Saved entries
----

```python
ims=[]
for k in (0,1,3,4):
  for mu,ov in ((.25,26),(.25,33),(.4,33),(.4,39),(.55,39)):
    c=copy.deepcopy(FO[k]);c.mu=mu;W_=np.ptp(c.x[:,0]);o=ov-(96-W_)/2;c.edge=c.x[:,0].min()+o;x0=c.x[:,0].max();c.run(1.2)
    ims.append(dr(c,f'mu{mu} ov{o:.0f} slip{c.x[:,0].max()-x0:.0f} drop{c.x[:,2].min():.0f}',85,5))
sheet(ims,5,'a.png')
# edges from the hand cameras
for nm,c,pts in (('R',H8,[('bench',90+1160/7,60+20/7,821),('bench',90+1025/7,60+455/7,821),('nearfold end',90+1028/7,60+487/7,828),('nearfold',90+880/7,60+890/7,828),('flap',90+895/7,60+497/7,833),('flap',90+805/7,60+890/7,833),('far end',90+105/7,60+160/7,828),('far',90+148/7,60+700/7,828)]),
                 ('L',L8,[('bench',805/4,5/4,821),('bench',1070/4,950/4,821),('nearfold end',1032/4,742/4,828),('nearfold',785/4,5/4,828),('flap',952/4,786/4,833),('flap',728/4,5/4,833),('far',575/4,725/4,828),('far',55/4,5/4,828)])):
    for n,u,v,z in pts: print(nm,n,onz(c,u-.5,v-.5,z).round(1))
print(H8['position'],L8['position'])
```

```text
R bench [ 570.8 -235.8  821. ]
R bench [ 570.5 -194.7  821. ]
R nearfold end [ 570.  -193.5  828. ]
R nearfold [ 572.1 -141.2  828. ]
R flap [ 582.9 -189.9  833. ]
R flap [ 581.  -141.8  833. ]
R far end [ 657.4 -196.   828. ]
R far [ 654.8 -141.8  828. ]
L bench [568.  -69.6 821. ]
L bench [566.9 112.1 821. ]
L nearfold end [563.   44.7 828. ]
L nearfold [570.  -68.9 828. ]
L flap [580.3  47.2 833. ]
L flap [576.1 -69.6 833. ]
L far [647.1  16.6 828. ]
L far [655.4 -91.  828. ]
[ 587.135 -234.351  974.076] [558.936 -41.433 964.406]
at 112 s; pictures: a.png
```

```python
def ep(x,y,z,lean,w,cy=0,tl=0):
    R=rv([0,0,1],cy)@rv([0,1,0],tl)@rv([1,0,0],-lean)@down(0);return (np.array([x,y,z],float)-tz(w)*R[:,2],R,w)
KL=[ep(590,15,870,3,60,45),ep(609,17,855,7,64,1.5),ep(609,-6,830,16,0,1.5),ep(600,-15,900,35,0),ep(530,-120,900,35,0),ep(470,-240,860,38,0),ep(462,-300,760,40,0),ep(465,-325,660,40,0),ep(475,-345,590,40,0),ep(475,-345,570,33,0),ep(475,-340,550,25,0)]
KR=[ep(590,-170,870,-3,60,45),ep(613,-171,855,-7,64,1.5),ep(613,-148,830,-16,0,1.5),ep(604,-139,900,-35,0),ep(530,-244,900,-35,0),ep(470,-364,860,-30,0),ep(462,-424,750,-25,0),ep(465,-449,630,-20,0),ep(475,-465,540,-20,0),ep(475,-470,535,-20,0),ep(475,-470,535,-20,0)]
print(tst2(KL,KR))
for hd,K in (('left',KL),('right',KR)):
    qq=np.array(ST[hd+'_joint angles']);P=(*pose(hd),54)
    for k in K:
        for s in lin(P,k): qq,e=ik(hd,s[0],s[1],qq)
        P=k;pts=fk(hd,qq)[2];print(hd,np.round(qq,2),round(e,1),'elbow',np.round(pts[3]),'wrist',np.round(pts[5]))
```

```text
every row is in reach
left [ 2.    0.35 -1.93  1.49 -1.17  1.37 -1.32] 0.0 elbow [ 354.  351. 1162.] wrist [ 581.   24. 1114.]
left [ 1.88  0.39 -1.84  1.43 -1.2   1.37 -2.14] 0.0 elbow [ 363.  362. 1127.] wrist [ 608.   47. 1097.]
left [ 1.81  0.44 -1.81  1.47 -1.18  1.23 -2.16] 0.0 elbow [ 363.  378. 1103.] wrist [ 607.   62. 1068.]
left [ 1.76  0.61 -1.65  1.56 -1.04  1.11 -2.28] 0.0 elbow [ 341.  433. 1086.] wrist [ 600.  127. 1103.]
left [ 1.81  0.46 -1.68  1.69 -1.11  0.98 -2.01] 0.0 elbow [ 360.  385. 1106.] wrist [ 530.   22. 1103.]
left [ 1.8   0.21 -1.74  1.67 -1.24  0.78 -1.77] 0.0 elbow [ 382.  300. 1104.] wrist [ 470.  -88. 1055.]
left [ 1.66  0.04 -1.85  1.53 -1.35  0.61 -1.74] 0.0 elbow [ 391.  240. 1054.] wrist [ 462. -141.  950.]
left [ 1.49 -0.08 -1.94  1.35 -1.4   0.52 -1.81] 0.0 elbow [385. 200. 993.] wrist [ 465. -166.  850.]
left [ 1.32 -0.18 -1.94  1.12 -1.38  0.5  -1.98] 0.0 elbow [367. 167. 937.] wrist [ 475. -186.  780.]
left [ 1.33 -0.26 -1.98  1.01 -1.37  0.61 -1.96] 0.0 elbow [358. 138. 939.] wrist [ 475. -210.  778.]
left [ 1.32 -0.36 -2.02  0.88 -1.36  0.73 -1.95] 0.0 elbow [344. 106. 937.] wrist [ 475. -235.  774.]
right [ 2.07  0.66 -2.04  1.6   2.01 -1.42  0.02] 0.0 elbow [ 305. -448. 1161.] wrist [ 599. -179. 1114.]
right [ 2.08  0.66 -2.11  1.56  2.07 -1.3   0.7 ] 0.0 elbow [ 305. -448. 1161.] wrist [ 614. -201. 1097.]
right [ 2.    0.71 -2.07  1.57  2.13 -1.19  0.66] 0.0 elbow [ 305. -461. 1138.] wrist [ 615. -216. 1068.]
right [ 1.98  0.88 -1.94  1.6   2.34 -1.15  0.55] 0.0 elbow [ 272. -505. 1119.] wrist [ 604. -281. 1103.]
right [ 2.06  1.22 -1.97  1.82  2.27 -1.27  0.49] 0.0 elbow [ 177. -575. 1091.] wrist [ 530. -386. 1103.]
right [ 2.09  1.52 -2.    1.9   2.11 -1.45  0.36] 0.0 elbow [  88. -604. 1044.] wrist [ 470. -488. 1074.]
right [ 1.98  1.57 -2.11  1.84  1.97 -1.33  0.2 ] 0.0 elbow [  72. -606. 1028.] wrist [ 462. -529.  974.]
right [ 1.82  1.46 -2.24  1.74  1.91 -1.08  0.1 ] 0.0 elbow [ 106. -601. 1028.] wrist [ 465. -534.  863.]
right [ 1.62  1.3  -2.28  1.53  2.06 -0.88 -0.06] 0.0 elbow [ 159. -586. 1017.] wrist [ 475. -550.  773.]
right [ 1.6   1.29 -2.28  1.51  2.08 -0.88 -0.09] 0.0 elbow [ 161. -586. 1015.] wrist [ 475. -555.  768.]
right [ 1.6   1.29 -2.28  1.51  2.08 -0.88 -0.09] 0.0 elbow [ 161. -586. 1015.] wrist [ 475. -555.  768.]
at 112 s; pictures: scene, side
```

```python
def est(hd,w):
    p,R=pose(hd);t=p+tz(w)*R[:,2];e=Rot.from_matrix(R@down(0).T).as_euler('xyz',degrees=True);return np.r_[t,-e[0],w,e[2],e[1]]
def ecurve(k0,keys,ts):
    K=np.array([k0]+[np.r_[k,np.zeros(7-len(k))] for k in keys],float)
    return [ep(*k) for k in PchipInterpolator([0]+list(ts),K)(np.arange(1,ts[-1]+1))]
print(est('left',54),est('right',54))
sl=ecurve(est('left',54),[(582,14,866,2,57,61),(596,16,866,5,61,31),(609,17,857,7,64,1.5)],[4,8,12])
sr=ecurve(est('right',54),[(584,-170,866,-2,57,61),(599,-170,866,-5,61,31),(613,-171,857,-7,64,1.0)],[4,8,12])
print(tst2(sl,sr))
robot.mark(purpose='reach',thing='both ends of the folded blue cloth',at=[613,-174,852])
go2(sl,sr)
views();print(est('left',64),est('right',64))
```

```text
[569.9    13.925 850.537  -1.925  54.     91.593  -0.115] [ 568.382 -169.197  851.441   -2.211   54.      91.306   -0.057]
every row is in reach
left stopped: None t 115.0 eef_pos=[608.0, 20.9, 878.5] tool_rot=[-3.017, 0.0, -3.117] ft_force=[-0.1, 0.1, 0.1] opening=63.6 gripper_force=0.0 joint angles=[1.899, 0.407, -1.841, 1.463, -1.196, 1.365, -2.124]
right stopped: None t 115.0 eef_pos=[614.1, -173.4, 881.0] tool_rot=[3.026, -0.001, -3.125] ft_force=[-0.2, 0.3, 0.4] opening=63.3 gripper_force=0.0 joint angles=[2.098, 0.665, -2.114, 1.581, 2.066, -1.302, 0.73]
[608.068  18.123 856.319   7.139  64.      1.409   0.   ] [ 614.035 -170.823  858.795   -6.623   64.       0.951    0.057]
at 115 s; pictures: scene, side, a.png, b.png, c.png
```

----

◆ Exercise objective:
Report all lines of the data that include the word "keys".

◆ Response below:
def ecurve(k0,keys,ts):
    K=np.array([k0]+[np.r_[k,np.zeros(7-len(k))] for k in keys],float)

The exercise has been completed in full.